1. The Ricker model (Ricker 1954) is a population dynamic model that is often used in fishery management. It can be expressed by the following recursion equation:

$\begin{equation} N_{t+1}=N_t e^{r\left(1-\frac{N_t}{K}\right)} \end{equation}$
1. Use the graphical method to gain some first insights into the behaviour of this model.
2. What are the equilibria of this model?
3. Determine the stability of the equilibria.
4. How does this model compare to the logistic model?

2. Our simple natural selection model assumed that there is only a single, closed population in which the dynamics take place. One extension of this model that relaxes this assumption might assume that there is continuous migration from another population consisting of only $$A$$ type individuals. This model can be described by the recursion equation

$\begin{equation} p_{t+1}=m+(1-m)\frac{(1+s)p_t}{1+sp_t}. \end{equation}$
1. Provide an intuitive explanation for this equation and the new parameter $$m$$.
2. What are the equilibria of this model?
3. Determine the stability of the equilibria.
4. Use the graphical method to gain additional insights into your model and compare the plot with your analytical results.
5. How does migration impact the dynamics compared to the simpler, one-population model?

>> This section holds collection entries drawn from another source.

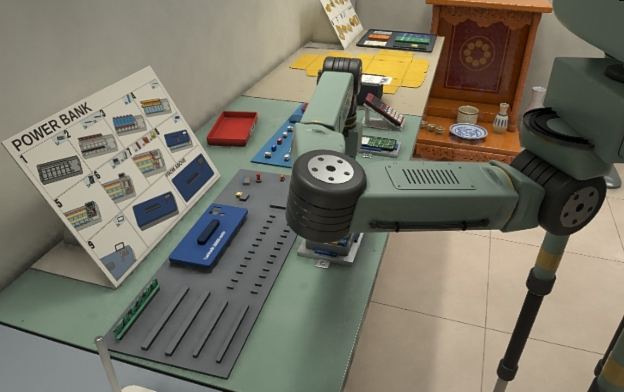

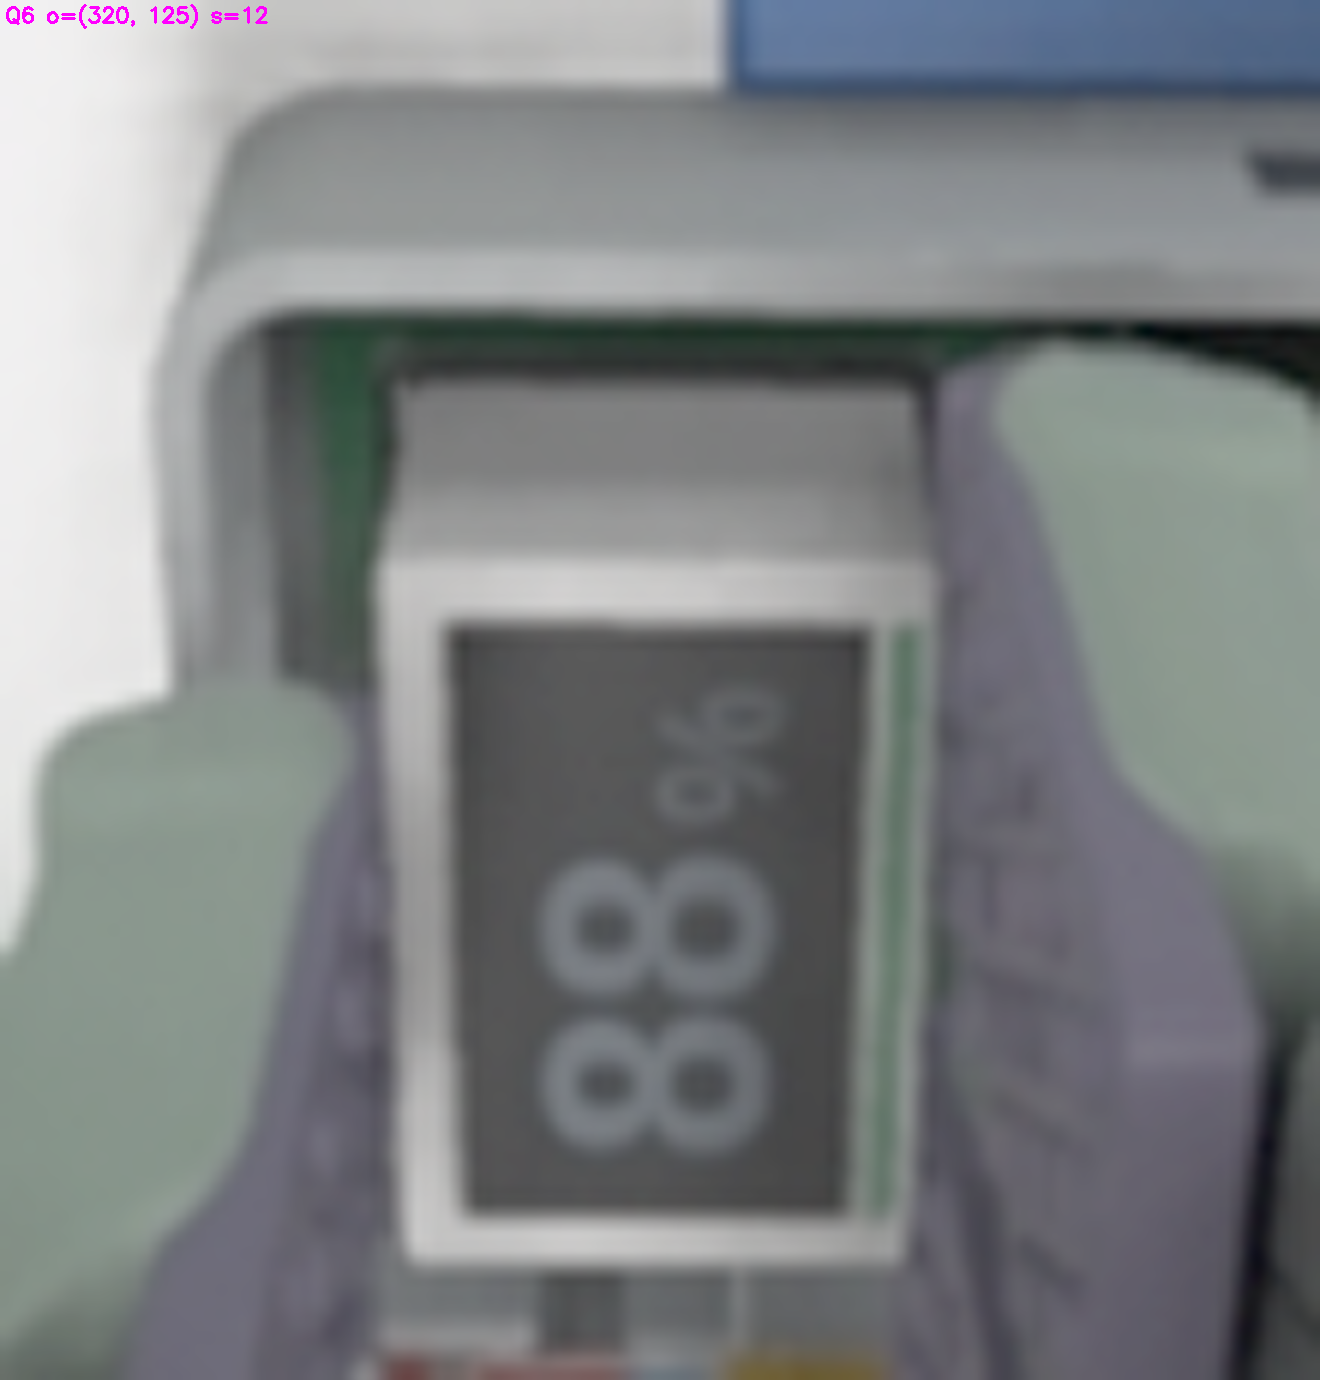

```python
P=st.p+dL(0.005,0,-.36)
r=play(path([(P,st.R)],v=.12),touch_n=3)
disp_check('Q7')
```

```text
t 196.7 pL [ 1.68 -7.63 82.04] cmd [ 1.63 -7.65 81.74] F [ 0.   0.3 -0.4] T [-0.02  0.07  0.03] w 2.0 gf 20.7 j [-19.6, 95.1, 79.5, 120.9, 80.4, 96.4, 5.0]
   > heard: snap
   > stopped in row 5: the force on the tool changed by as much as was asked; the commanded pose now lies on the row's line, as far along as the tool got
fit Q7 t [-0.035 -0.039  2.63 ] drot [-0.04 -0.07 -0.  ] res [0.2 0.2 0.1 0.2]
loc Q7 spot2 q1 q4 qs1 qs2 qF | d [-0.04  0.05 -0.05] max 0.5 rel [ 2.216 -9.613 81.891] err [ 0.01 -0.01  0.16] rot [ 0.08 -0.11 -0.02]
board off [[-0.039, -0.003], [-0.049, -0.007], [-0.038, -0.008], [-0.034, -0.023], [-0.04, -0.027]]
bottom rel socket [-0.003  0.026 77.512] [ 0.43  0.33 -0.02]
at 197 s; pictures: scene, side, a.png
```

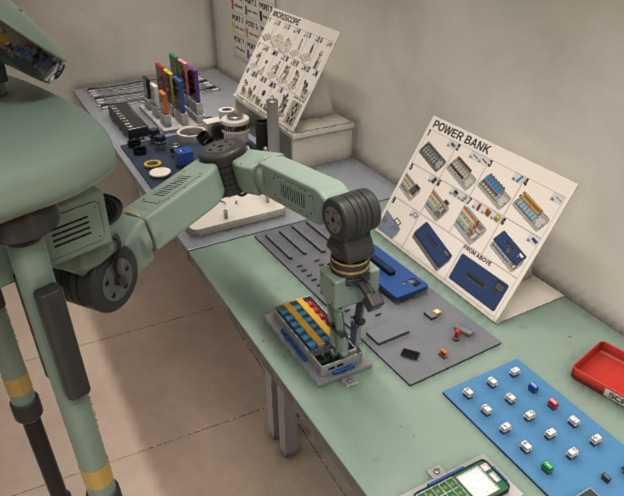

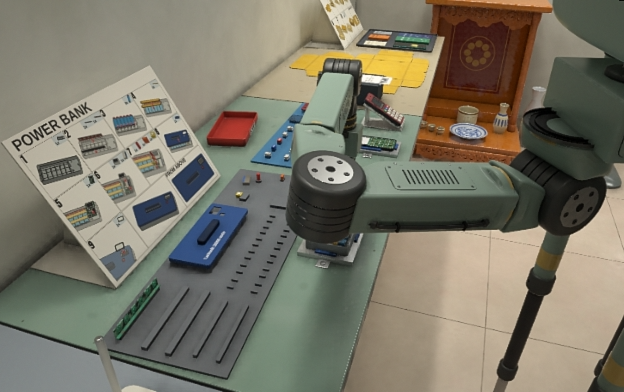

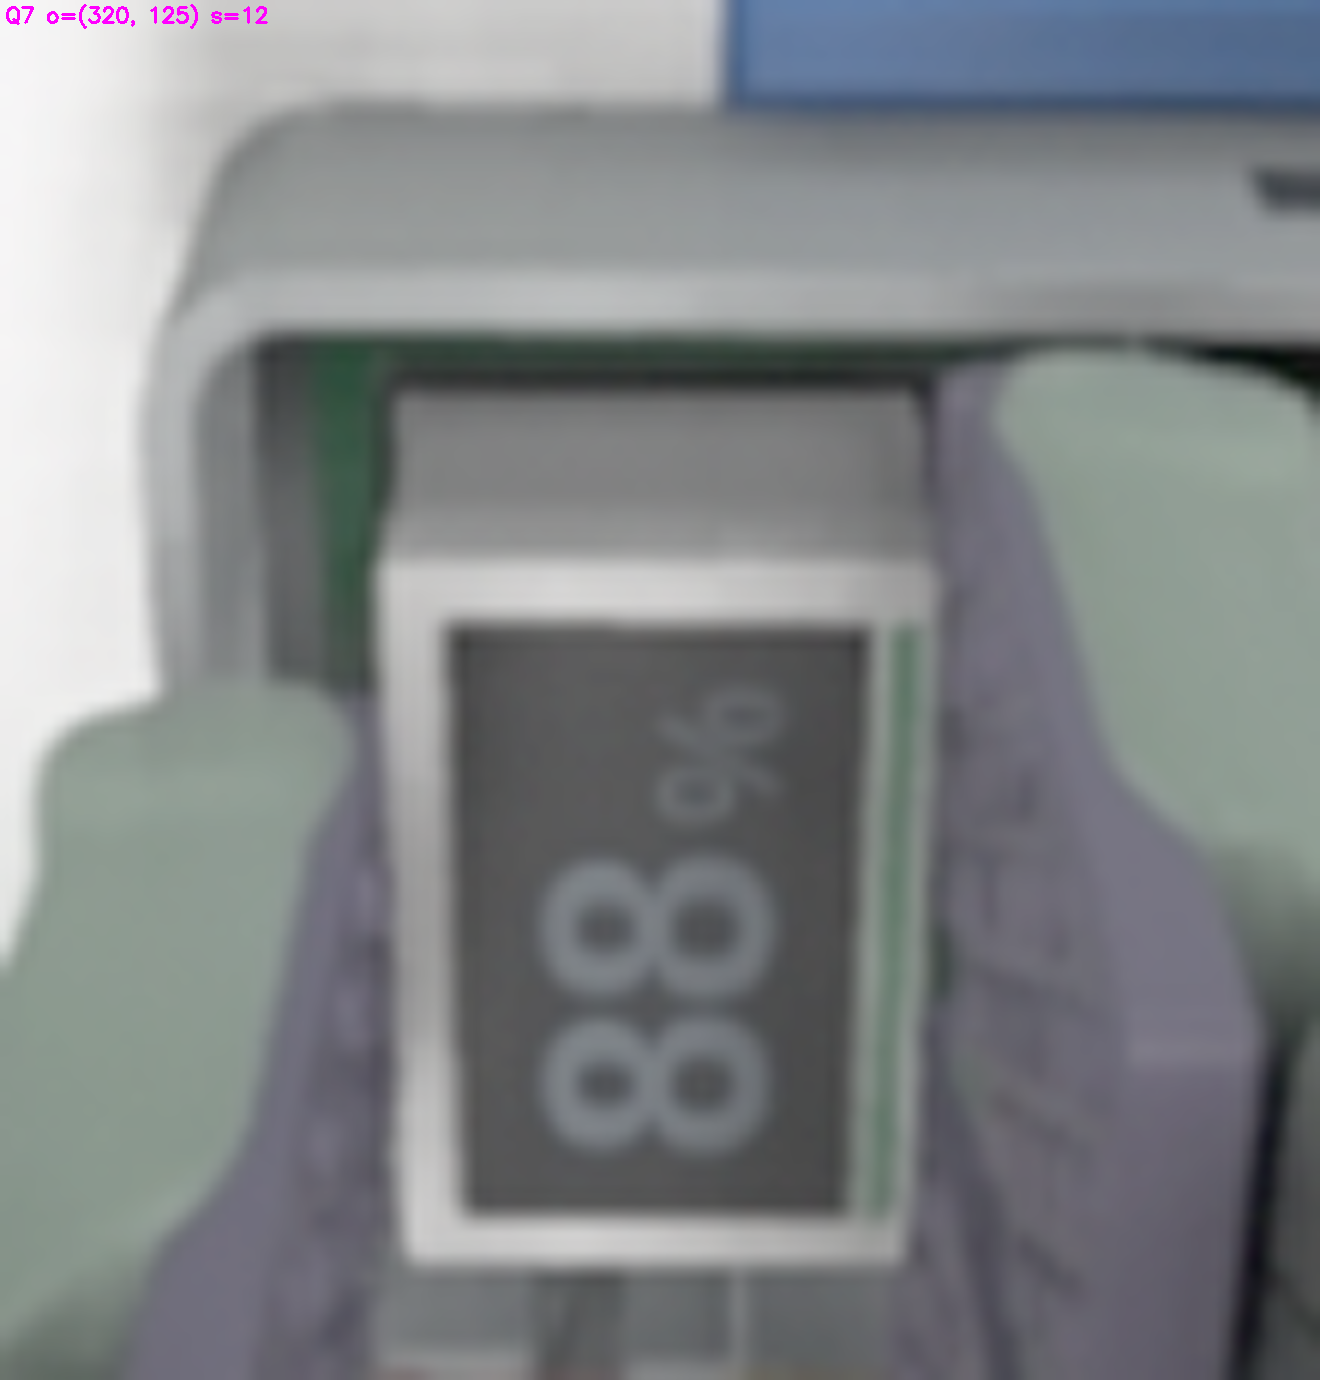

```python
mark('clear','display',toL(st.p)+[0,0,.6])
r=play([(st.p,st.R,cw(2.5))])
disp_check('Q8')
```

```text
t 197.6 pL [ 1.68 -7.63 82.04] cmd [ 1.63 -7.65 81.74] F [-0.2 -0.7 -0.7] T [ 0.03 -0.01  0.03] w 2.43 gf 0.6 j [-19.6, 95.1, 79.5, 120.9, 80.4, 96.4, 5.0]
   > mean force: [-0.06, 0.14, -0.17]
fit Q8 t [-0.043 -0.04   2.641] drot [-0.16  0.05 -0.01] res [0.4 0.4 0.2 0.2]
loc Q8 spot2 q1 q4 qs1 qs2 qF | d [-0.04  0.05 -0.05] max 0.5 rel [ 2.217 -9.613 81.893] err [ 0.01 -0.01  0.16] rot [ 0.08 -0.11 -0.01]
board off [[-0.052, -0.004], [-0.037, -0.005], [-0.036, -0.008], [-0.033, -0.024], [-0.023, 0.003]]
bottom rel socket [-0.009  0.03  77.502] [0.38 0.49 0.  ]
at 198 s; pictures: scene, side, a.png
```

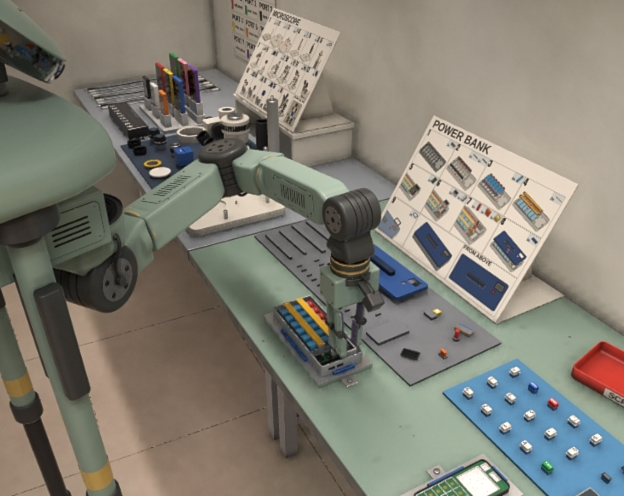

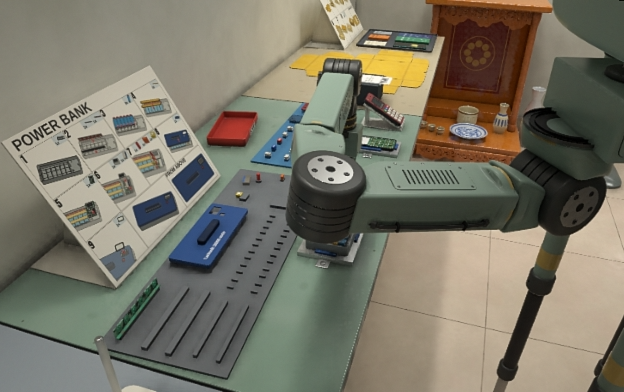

3. The polymerase chain reaction (PCR) is a powerful and very widely used molecular method to amplify DNA fragments. You will probably have come across this method in other courses, but if you don’t remember how it works take a look at the excellent article on Wikipedia. For this exercise, develop a model for the number of DNA fragments after each round of amplification, making the following assumptions in different versions of your model:

1. Assume that there is always an excess of primers and nucleotides present in the solution, and that all DNA fragments are copied in each round of replication.
2. Assume that there is always an excess of primers and nucleotides present in the solution, but that now a certain fraction of DNA fragments fails to replicate in each round.
3. Assume that all DNA fragments can be replicated in principle but that now primers are no longer present in excess. (There might be enough primers for the first few rounds but not for later rounds.) Nucleotides are still always present in excess.
4. Finally, assume that all DNA fragments can be replicated in principle and that primers are always present in excess, but that the amount of free nucleotides in the solution can become limiting. To keep the model simple, just assume that a certain fixed number of nucleotides is required toreplicating one DNA molecule, but don’t distinguish between different types of nucleotides. Note that this model version is more challenging than the others in that it will probably require more than one variable!

### References

May, R.M. 1976. “Simple Mathematical Models with Very Complicated Dynamics.” Journal Article. Nature 261: 459–67.

Ricker, W. E. 1954. “Stock and Recruitment.” Journal Article. Journal of the Fisheries Research Board of Canada 11 (5): 559–623.